India telah berhasil menguji coba rudal balistik jarak menengah yang dikembangkan di dalam negeri yang mampu membawa hulu ledak nuklir jauh ke dalam wilayah pesaing geopolitiknya, China , tepat saat Perdana Menteri Narendra Modi bersiap untuk kunjungan pertamanya ke sana dalam beberapa tahun.


Agni-5 diluncurkan di negara bagian Odisha di timur India dan "memvalidasi semua parameter operasional dan teknis," kata kementerian pertahanan negara itu dalam sebuah pernyataan pada hari Rabu.


Rudal tersebut memiliki jangkauan lebih dari 5.000 kilometer (3.100 mil), menurut Proyek Pertahanan Rudal Pusat Studi Strategis dan Internasional. Hal ini menempatkan pesaing India seperti Tiongkok dan Pakistan dalam jangkauan senjata tersebut.

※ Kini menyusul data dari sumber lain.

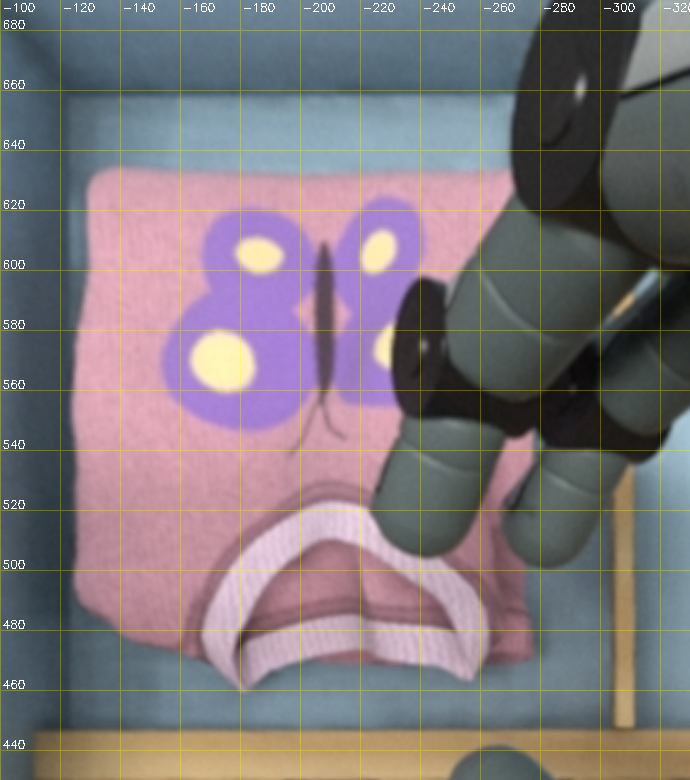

India dan Tiongkok terlibat dalam perebutan pengaruh yang sengit di kawasan Asia-Pasifik. Keduanya telah menjalani hubungan yang dingin setelah bentrokan mematikan di perbatasan Himalaya pada tahun 2020 yang semakin mempererat hubungan mereka dibandingkan dengan masa-masa sebelumnya dalam beberapa dekade.


India sedang mengejar ketertinggalan sementara Tentara Pembebasan Rakyat (PLA) memperluas persenjataannya dan ketegangan terus memanas di sepanjang perbatasan mereka yang disengketakan. Sebuah laporan yang diterbitkan pada bulan Juni oleh Institut Penelitian Perdamaian Internasional Stockholm (SIPRI) memperkirakan bahwa Tiongkok kini memiliki sekitar 600 hulu ledak nuklir, sementara India memiliki 180.

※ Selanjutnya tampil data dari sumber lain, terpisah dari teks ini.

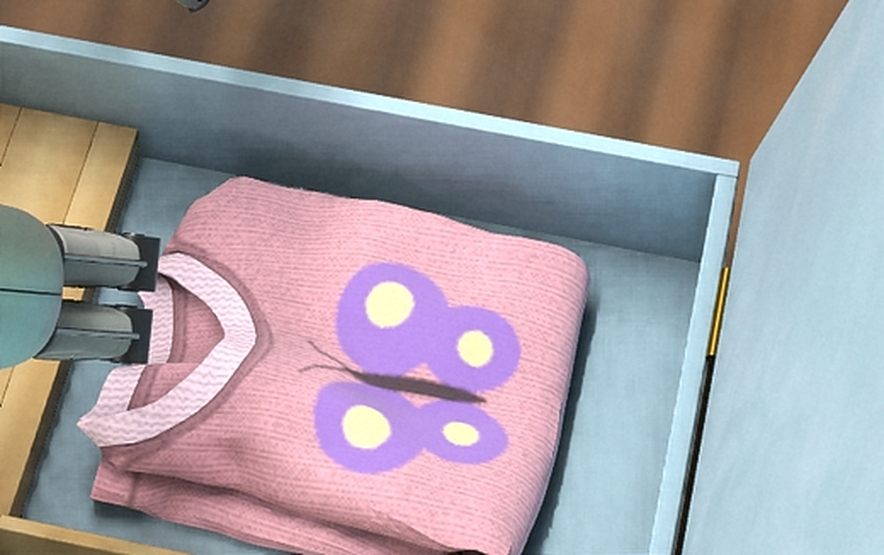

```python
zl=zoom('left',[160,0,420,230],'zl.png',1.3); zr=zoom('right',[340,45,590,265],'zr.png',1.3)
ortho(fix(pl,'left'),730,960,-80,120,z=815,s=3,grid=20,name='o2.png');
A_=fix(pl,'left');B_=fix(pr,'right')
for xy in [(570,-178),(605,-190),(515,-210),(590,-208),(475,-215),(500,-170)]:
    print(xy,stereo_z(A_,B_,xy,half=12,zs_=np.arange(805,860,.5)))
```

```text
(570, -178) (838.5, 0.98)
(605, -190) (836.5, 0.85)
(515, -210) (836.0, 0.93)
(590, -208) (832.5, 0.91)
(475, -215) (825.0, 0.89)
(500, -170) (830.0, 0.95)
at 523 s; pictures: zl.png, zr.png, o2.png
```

Uji coba Agni-5 dilakukan menyusul kunjungan Menteri Luar Negeri Tiongkok Wang Yi ke New Delhi, perjalanan yang menjadi persiapan bagi kunjungan Modi sendiri ke Tiongkok pada akhir Agustus untuk menghadiri pertemuan puncak Organisasi Kerjasama Shanghai (SCO), kelompok keamanan yang mencakup Rusia dan Pakistan.

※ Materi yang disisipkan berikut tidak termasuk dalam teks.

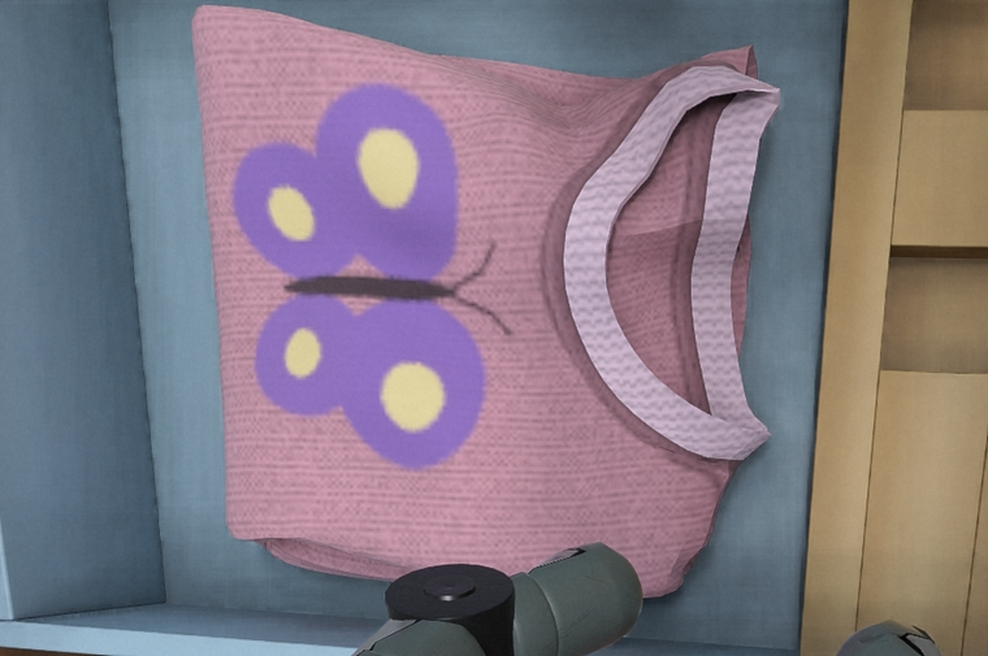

Hubungan telah menunjukkan tanda-tanda menghangat sejak Modi bertemu dengan pemimpin Tiongkok Xi Jinping di sela-sela pertemuan puncak BRICS di Rusia Oktober lalu.


India dan Tiongkok telah sepakat untuk melanjutkan penerbangan komersial langsung yang dibatalkan pada tahun 2020 selama pandemi Covid-19, Beijing baru-baru ini sepakat untuk membuka kembali dua tempat ziarah di Tibet barat bagi warga India untuk pertama kalinya dalam lima tahun, dan keduanya mulai menerbitkan kembali visa turis bagi warga negara masing-masing.


"Hubungan yang stabil, terprediksi, dan konstruktif antara India dan Tiongkok akan berkontribusi signifikan bagi perdamaian dan kemakmuran regional maupun global," ujar Modi dalam sebuah pernyataan pada hari Selasa setelah pertemuannya dengan Wang. Ia juga mengakui rencana kunjungannya untuk menghadiri KTT SCO di Tianjin.


Sementara itu, hubungan India dengan AS menjadi tegang setelah Presiden Donald Trump mengancam New Delhi dengan tarif 50% sebagai hukuman atas pembelian minyak Rusia.


Washington, yang telah mendekati India sebagai penyeimbang strategis bagi China, secara tidak sengaja mendorong kedua raksasa Asia itu semakin dekat melalui kebijakan ekonominya, kata para analis.


Rudal Agni-5 juga merupakan bagian dari strategi pertahanan India melawan rivalnya yang bersenjata nuklir, Pakistan.


Kedua negara tetangga ini terlibat dalam konflik singkat namun mematikan awal tahun ini – yang terburuk dalam beberapa dekade – dengan kedua belah pihak saling menyerang jauh ke dalam wilayah masing-masing. Konflik ini memicu upaya diplomatik internasional untuk menghentikan permusuhan antara dua negara berkekuatan nuklir yang semakin meningkat.


Perdana Menteri Pakistan Shehbaz Sharif juga diperkirakan akan berada di Tianjin untuk menghadiri pertemuan SCO. Tiongkok dan Pakistan telah mempererat hubungan dalam beberapa dekade terakhir, dengan Islamabad berpartisipasi dalam proyek infrastruktur andalan Xi, yaitu Inisiatif Sabuk dan Jalan.


China juga merupakan pemasok utama senjata ke Pakistan, menyediakan 81% senjata impor negara itu, menurut data dari SIPRI.